Стремянной обернулся. К нему бежал командир трофейной команды капитан Соловьев. Он почти задохнулся от сильного бега — после тяжелого ранения в грудь его перевели на нестроевую должность. До сих пор в трофейной команде было не очень-то много работы, но сегодня команда тоже вошла в дело, и Соловьев метался из одного конца города в другой.
— Что такое, — строго спросил Стремянной, — чего вы бегаете? Что случилось?..
— Товарищ подполковник, — сразу осекшись, доложил капитан, — уже обнаружено пять крупных складов с продовольствием и обмундированием!.. Вон видите церковь? — Он показал на большую старинную церковь с высокой колокольней. — Она почти до самого верха набита ящиками с консервами, маслом, винами… Не только нашей дивизии, всей армии на месяц продовольствия хватит!..

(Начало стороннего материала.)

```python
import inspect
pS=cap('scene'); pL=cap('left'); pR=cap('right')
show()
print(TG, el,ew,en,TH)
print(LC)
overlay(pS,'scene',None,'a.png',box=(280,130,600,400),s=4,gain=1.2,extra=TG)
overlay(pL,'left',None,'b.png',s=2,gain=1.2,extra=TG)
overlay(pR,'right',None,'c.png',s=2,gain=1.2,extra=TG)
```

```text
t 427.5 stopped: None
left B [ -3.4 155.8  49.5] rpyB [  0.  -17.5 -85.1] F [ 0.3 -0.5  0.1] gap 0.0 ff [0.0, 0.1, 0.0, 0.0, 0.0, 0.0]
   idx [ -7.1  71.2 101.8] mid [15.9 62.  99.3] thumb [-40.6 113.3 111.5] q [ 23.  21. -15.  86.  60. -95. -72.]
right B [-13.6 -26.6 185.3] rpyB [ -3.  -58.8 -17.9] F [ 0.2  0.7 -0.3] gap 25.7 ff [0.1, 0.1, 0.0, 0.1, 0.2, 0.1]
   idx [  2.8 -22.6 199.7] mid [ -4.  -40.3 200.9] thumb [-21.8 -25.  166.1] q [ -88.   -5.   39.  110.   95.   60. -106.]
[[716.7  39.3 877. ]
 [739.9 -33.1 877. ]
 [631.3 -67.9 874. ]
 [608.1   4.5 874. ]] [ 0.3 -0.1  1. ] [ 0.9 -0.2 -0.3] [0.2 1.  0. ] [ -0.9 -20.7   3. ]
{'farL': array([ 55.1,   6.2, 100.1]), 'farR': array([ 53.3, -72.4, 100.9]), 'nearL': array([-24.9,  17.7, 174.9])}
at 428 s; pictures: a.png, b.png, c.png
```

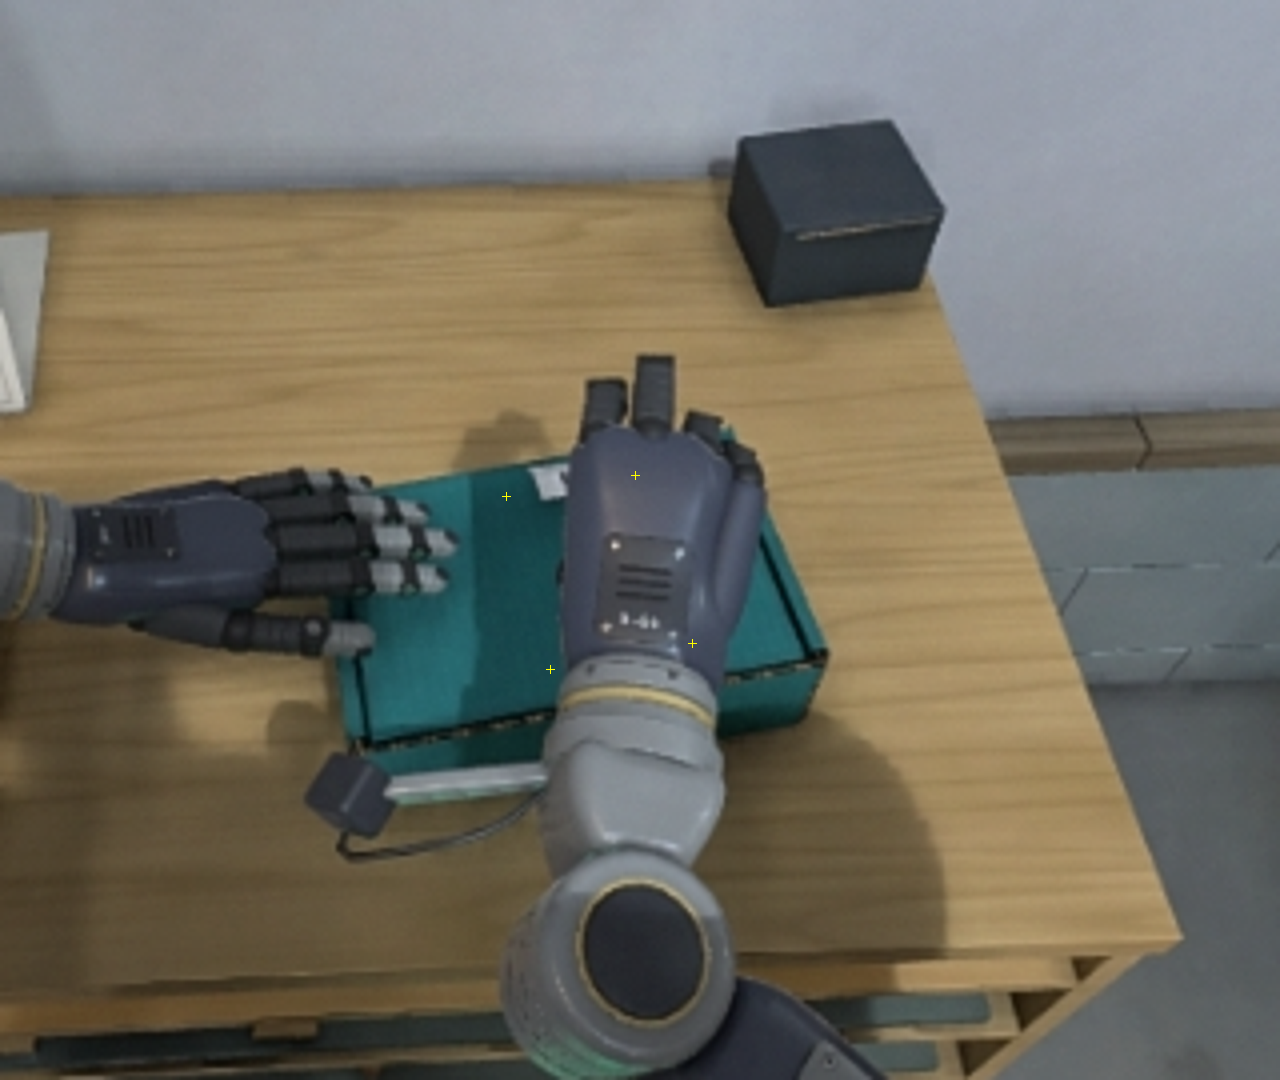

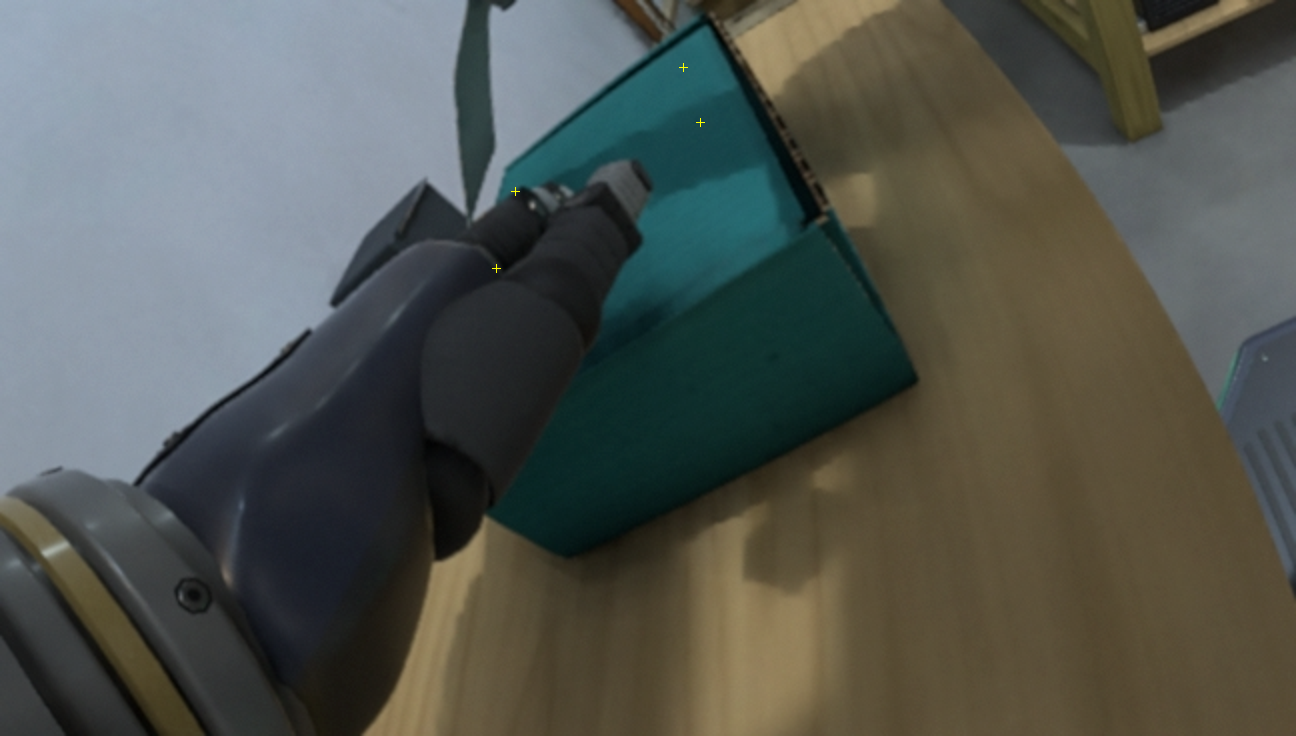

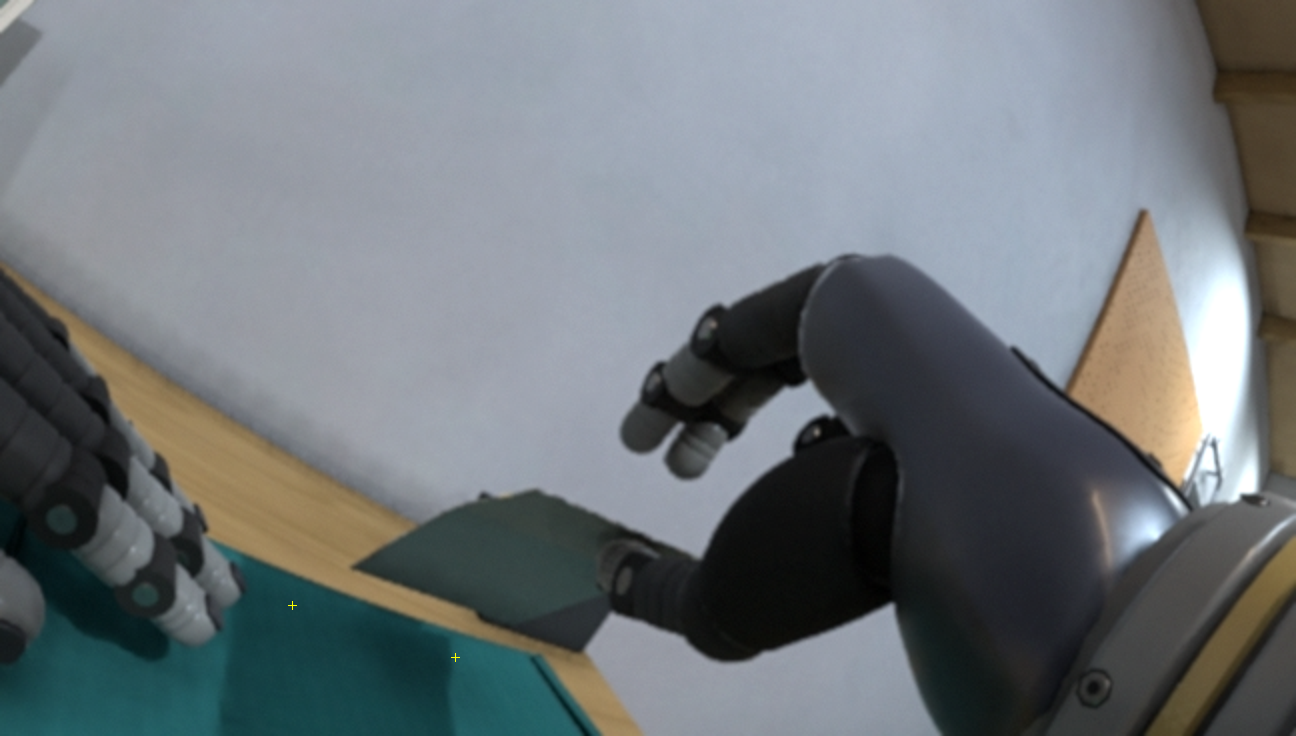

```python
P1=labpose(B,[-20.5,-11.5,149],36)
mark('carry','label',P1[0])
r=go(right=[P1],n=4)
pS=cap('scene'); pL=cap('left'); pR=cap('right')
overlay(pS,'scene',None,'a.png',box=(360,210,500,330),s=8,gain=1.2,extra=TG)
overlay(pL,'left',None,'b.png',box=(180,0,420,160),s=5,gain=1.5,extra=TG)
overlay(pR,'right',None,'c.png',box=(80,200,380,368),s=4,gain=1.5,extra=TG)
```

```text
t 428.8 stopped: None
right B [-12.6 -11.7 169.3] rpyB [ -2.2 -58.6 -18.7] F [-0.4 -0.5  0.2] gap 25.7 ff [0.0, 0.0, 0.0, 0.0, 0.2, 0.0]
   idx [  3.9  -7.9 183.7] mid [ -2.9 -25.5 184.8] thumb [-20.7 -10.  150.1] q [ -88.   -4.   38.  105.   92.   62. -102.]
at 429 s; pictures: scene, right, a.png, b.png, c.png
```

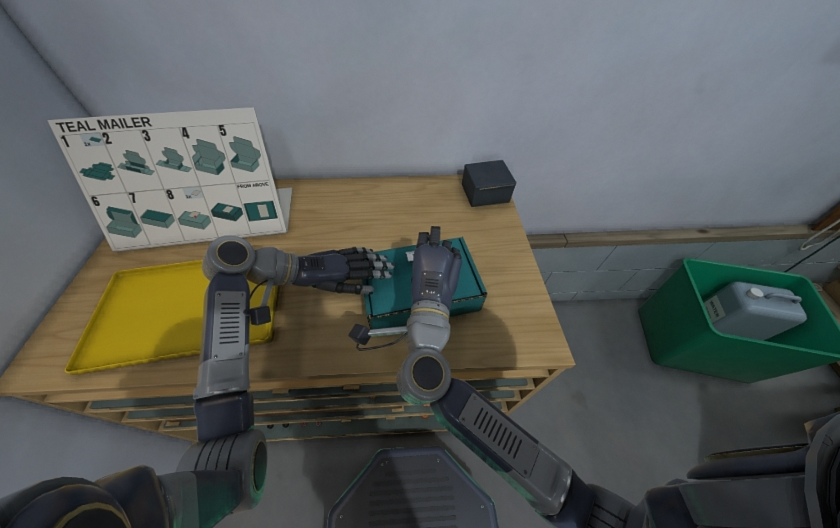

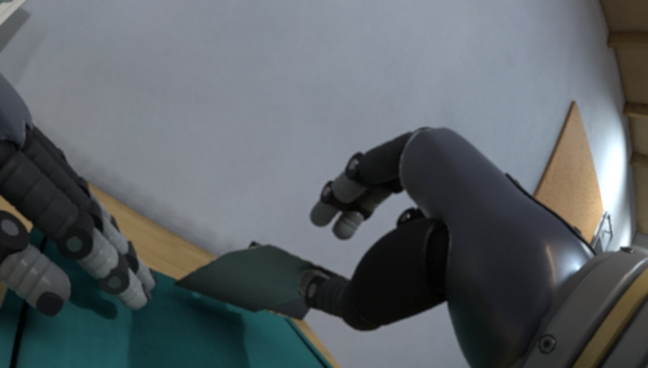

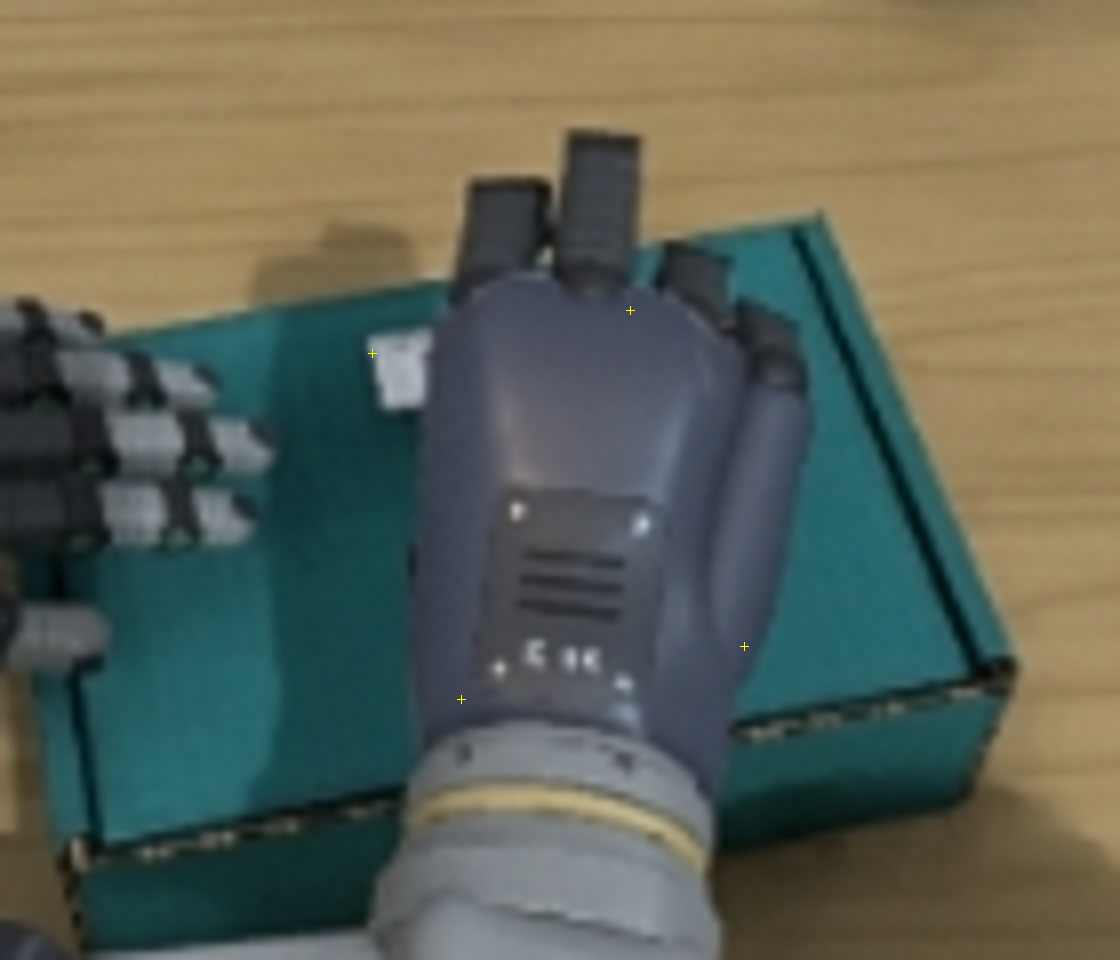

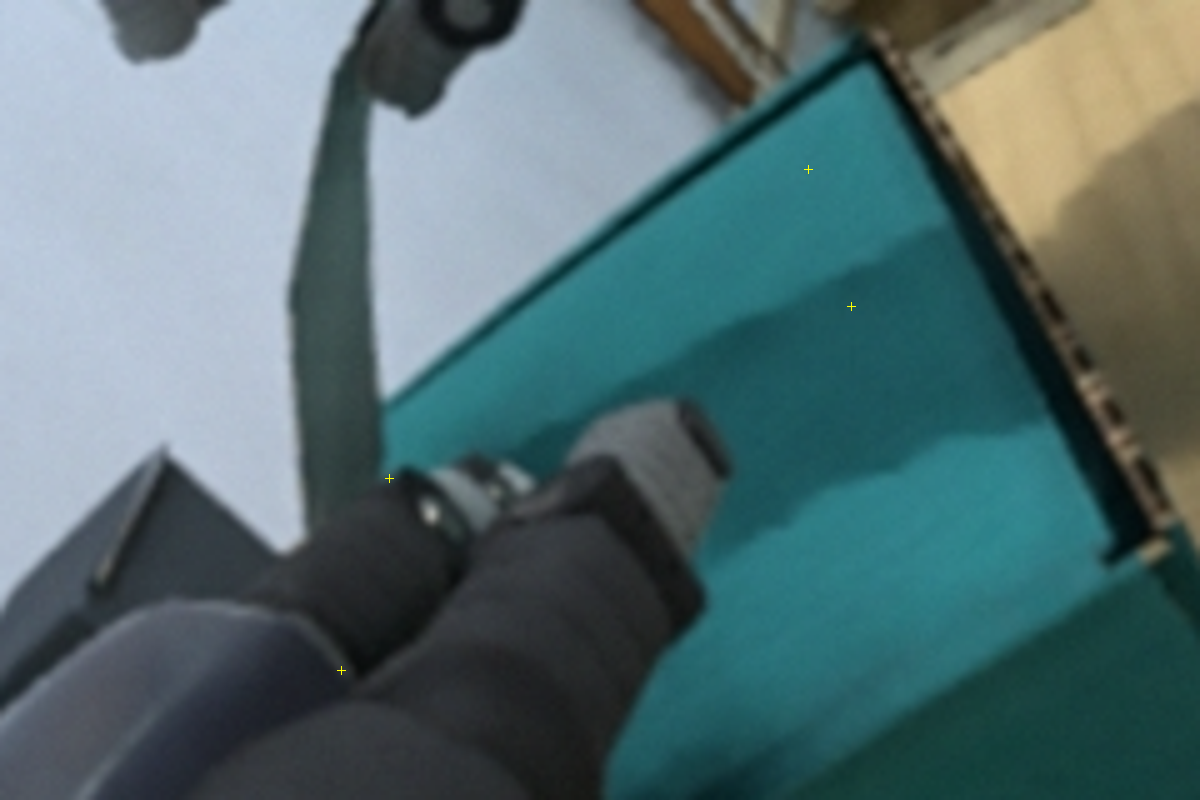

— Поставьте охрану! — сказал Стремянной. — Противник еще недалеко, всякие неожиданности могут быть. Без моего разрешения никому ни капли!
— Слушаюсь! Ни капли! — Соловьев козырнул, быстро повернулся и побежал назад.
А Громов, Иванов и Стремянной зашагали к своей машине.
— Куда же теперь? — спросил Иванов. — В лагерь, что ли?
— Дело! Поехали.
Едва успели они занять места в машине, как на площадь из боковой улицы вышли несколько солдат с автоматами. Они вели двух пленных гитлеровцев. Немцы, в одних куцых мундирах с поднятыми воротниками, брели, поеживаясь от холода.
Стремянной невольно остановил глаза на одном из пленных. Это был уже немолодой человек, плотный, в темных очках. Должно быть, почувствовав на себе чужой внимательный взгляд, эсэсовец поднял плечи и отвернулся. В эту минуту шофер включил скорость, и машина тронулась, оставив далеко позади и пленных и конвой.
Вдруг рука Иванова в толстой теплой варежке легонько коснулась плеча Стремянного.
Стремянной обернулся.
— Музей тут, на углу!.. — сказал Иванов. — Давай остановимся на минутку.
Они подъехали к двухэтажному каменному зданию, облицованному белыми керамическими плитками. Через весь фасад тянулась темная мозаичная надпись: «Городской музей».